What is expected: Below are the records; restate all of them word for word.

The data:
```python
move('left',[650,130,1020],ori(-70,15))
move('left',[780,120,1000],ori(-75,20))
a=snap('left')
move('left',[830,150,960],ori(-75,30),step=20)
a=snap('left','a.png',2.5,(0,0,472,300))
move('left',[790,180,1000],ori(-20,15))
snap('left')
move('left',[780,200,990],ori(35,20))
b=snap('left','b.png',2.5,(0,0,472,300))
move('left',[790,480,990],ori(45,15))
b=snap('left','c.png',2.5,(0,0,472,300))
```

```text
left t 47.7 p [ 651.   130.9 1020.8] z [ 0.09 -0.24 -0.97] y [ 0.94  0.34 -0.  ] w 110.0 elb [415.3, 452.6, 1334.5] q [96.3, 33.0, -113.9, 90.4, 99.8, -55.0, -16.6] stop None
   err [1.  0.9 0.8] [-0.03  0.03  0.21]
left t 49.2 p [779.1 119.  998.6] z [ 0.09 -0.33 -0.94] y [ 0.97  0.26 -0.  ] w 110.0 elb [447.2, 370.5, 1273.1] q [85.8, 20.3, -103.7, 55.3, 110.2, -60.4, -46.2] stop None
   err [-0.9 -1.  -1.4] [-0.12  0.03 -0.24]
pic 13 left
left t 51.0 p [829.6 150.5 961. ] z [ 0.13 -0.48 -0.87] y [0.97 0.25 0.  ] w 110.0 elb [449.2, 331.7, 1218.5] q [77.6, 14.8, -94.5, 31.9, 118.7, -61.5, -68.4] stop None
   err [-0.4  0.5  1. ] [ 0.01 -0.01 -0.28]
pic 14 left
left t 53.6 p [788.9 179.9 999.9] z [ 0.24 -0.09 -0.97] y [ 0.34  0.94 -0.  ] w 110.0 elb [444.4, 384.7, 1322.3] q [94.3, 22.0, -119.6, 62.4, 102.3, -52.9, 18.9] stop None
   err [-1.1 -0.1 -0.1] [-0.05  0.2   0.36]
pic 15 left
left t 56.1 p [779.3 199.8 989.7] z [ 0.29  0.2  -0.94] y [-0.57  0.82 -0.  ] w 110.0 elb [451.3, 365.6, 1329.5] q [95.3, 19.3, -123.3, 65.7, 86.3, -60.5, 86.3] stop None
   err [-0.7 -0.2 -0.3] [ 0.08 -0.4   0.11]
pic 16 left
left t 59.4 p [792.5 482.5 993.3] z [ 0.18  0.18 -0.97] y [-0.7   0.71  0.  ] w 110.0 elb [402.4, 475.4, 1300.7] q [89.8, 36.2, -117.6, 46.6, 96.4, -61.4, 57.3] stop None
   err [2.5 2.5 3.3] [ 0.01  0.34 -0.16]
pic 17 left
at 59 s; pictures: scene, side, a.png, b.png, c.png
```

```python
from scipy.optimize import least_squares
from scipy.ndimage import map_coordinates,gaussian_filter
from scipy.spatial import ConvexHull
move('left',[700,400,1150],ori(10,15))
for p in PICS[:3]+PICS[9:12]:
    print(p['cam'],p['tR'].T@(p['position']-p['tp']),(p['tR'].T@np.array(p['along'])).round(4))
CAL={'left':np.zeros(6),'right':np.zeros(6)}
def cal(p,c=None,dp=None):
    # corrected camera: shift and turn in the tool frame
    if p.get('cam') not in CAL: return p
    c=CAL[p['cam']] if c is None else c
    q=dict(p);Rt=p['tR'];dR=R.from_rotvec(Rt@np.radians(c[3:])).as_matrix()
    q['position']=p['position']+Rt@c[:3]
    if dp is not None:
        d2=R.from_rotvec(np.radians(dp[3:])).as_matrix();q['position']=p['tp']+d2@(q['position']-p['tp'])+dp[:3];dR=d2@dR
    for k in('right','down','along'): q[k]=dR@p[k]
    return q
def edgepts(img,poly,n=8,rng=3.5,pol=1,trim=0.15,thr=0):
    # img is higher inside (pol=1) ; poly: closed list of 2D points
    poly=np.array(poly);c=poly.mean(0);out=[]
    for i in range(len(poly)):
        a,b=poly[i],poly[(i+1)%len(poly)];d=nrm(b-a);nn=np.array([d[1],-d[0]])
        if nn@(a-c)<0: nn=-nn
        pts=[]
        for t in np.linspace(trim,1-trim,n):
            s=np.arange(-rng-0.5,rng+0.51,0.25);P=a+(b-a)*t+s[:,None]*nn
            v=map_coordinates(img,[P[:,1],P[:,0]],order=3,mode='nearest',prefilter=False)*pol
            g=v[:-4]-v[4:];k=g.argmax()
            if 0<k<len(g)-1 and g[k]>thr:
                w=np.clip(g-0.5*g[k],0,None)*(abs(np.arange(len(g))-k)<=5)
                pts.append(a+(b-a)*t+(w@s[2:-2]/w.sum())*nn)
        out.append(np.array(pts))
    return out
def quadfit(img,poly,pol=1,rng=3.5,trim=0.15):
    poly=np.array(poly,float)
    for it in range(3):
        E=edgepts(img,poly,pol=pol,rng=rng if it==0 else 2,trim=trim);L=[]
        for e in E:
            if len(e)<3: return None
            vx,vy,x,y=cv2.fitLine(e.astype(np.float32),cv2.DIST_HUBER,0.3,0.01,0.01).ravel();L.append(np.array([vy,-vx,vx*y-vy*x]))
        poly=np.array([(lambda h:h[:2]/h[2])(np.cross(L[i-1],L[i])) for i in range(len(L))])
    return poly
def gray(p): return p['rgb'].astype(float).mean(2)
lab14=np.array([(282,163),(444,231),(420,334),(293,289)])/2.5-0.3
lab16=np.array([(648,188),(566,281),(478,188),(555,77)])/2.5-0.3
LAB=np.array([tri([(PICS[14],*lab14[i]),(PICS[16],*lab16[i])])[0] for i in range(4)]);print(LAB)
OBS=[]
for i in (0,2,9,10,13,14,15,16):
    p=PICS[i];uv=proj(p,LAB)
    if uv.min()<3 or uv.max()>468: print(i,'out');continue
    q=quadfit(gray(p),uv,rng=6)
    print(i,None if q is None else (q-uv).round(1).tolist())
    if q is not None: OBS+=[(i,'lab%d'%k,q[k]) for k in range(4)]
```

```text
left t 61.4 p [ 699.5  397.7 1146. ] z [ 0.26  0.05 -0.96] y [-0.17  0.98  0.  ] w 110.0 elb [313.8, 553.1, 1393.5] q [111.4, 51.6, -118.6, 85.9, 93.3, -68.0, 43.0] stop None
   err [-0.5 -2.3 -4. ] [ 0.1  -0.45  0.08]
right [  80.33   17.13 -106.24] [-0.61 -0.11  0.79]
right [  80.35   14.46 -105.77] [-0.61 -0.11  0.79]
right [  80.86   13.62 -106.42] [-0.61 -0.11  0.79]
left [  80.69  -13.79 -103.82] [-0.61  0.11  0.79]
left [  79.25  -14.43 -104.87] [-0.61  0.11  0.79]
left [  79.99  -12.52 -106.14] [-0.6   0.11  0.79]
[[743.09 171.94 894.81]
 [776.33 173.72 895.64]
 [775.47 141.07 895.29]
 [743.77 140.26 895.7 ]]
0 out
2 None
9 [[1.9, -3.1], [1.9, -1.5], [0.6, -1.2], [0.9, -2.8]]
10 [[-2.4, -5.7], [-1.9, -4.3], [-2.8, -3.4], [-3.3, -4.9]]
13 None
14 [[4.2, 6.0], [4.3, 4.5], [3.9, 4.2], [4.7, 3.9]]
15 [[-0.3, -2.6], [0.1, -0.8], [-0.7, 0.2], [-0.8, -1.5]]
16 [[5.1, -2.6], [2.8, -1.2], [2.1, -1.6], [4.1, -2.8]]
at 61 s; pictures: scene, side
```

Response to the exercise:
```python
move('left',[650,130,1020],ori(-70,15))
move('left',[780,120,1000],ori(-75,20))
a=snap('left')
move('left',[830,150,960],ori(-75,30),step=20)
a=snap('left','a.png',2.5,(0,0,472,300))
move('left',[790,180,1000],ori(-20,15))
snap('left')
move('left',[780,200,990],ori(35,20))
b=snap('left','b.png',2.5,(0,0,472,300))
move('left',[790,480,990],ori(45,15))
b=snap('left','c.png',2.5,(0,0,472,300))
```

```text
left t 47.7 p [ 651.   130.9 1020.8] z [ 0.09 -0.24 -0.97] y [ 0.94  0.34 -0.  ] w 110.0 elb [415.3, 452.6, 1334.5] q [96.3, 33.0, -113.9, 90.4, 99.8, -55.0, -16.6] stop None
   err [1.  0.9 0.8] [-0.03  0.03  0.21]
left t 49.2 p [779.1 119.  998.6] z [ 0.09 -0.33 -0.94] y [ 0.97  0.26 -0.  ] w 110.0 elb [447.2, 370.5, 1273.1] q [85.8, 20.3, -103.7, 55.3, 110.2, -60.4, -46.2] stop None
   err [-0.9 -1.  -1.4] [-0.12  0.03 -0.24]
pic 13 left
left t 51.0 p [829.6 150.5 961. ] z [ 0.13 -0.48 -0.87] y [0.97 0.25 0.  ] w 110.0 elb [449.2, 331.7, 1218.5] q [77.6, 14.8, -94.5, 31.9, 118.7, -61.5, -68.4] stop None
   err [-0.4  0.5  1. ] [ 0.01 -0.01 -0.28]
pic 14 left
left t 53.6 p [788.9 179.9 999.9] z [ 0.24 -0.09 -0.97] y [ 0.34  0.94 -0.  ] w 110.0 elb [444.4, 384.7, 1322.3] q [94.3, 22.0, -119.6, 62.4, 102.3, -52.9, 18.9] stop None
   err [-1.1 -0.1 -0.1] [-0.05  0.2   0.36]
pic 15 left
left t 56.1 p [779.3 199.8 989.7] z [ 0.29  0.2  -0.94] y [-0.57  0.82 -0.  ] w 110.0 elb [451.3, 365.6, 1329.5] q [95.3, 19.3, -123.3, 65.7, 86.3, -60.5, 86.3] stop None
   err [-0.7 -0.2 -0.3] [ 0.08 -0.4   0.11]
pic 16 left
left t 59.4 p [792.5 482.5 993.3] z [ 0.18  0.18 -0.97] y [-0.7   0.71  0.  ] w 110.0 elb [402.4, 475.4, 1300.7] q [89.8, 36.2, -117.6, 46.6, 96.4, -61.4, 57.3] stop None
   err [2.5 2.5 3.3] [ 0.01  0.34 -0.16]
pic 17 left
at 59 s; pictures: scene, side, a.png, b.png, c.png
```

```python
from scipy.optimize import least_squares
from scipy.ndimage import map_coordinates,gaussian_filter
from scipy.spatial import ConvexHull
move('left',[700,400,1150],ori(10,15))
for p in PICS[:3]+PICS[9:12]:
    print(p['cam'],p['tR'].T@(p['position']-p['tp']),(p['tR'].T@np.array(p['along'])).round(4))
CAL={'left':np.zeros(6),'right':np.zeros(6)}
def cal(p,c=None,dp=None):
    # corrected camera: shift and turn in the tool frame
    if p.get('cam') not in CAL: return p
    c=CAL[p['cam']] if c is None else c
    q=dict(p);Rt=p['tR'];dR=R.from_rotvec(Rt@np.radians(c[3:])).as_matrix()
    q['position']=p['position']+Rt@c[:3]
    if dp is not None:
        d2=R.from_rotvec(np.radians(dp[3:])).as_matrix();q['position']=p['tp']+d2@(q['position']-p['tp'])+dp[:3];dR=d2@dR
    for k in('right','down','along'): q[k]=dR@p[k]
    return q
def edgepts(img,poly,n=8,rng=3.5,pol=1,trim=0.15,thr=0):
    # img is higher inside (pol=1) ; poly: closed list of 2D points
    poly=np.array(poly);c=poly.mean(0);out=[]
    for i in range(len(poly)):
        a,b=poly[i],poly[(i+1)%len(poly)];d=nrm(b-a);nn=np.array([d[1],-d[0]])
        if nn@(a-c)<0: nn=-nn
        pts=[]
        for t in np.linspace(trim,1-trim,n):
            s=np.arange(-rng-0.5,rng+0.51,0.25);P=a+(b-a)*t+s[:,None]*nn
            v=map_coordinates(img,[P[:,1],P[:,0]],order=3,mode='nearest',prefilter=False)*pol
            g=v[:-4]-v[4:];k=g.argmax()
            if 0<k<len(g)-1 and g[k]>thr:
                w=np.clip(g-0.5*g[k],0,None)*(abs(np.arange(len(g))-k)<=5)
                pts.append(a+(b-a)*t+(w@s[2:-2]/w.sum())*nn)
        out.append(np.array(pts))
    return out
def quadfit(img,poly,pol=1,rng=3.5,trim=0.15):
    poly=np.array(poly,float)
    for it in range(3):
        E=edgepts(img,poly,pol=pol,rng=rng if it==0 else 2,trim=trim);L=[]
        for e in E:
            if len(e)<3: return None
            vx,vy,x,y=cv2.fitLine(e.astype(np.float32),cv2.DIST_HUBER,0.3,0.01,0.01).ravel();L.append(np.array([vy,-vx,vx*y-vy*x]))
        poly=np.array([(lambda h:h[:2]/h[2])(np.cross(L[i-1],L[i])) for i in range(len(L))])
    return poly
def gray(p): return p['rgb'].astype(float).mean(2)
lab14=np.array([(282,163),(444,231),(420,334),(293,289)])/2.5-0.3
lab16=np.array([(648,188),(566,281),(478,188),(555,77)])/2.5-0.3
LAB=np.array([tri([(PICS[14],*lab14[i]),(PICS[16],*lab16[i])])[0] for i in range(4)]);print(LAB)
OBS=[]
for i in (0,2,9,10,13,14,15,16):
    p=PICS[i];uv=proj(p,LAB)
    if uv.min()<3 or uv.max()>468: print(i,'out');continue
    q=quadfit(gray(p),uv,rng=6)
    print(i,None if q is None else (q-uv).round(1).tolist())
    if q is not None: OBS+=[(i,'lab%d'%k,q[k]) for k in range(4)]
```

```text
left t 61.4 p [ 699.5  397.7 1146. ] z [ 0.26  0.05 -0.96] y [-0.17  0.98  0.  ] w 110.0 elb [313.8, 553.1, 1393.5] q [111.4, 51.6, -118.6, 85.9, 93.3, -68.0, 43.0] stop None
   err [-0.5 -2.3 -4. ] [ 0.1  -0.45  0.08]
right [  80.33   17.13 -106.24] [-0.61 -0.11  0.79]
right [  80.35   14.46 -105.77] [-0.61 -0.11  0.79]
right [  80.86   13.62 -106.42] [-0.61 -0.11  0.79]
left [  80.69  -13.79 -103.82] [-0.61  0.11  0.79]
left [  79.25  -14.43 -104.87] [-0.61  0.11  0.79]
left [  79.99  -12.52 -106.14] [-0.6   0.11  0.79]
[[743.09 171.94 894.81]
 [776.33 173.72 895.64]
 [775.47 141.07 895.29]
 [743.77 140.26 895.7 ]]
0 out
2 None
9 [[1.9, -3.1], [1.9, -1.5], [0.6, -1.2], [0.9, -2.8]]
10 [[-2.4, -5.7], [-1.9, -4.3], [-2.8, -3.4], [-3.3, -4.9]]
13 None
14 [[4.2, 6.0], [4.3, 4.5], [3.9, 4.2], [4.7, 3.9]]
15 [[-0.3, -2.6], [0.1, -0.8], [-0.7, 0.2], [-0.8, -1.5]]
16 [[5.1, -2.6], [2.8, -1.2], [2.1, -1.6], [4.1, -2.8]]
at 61 s; pictures: scene, side
```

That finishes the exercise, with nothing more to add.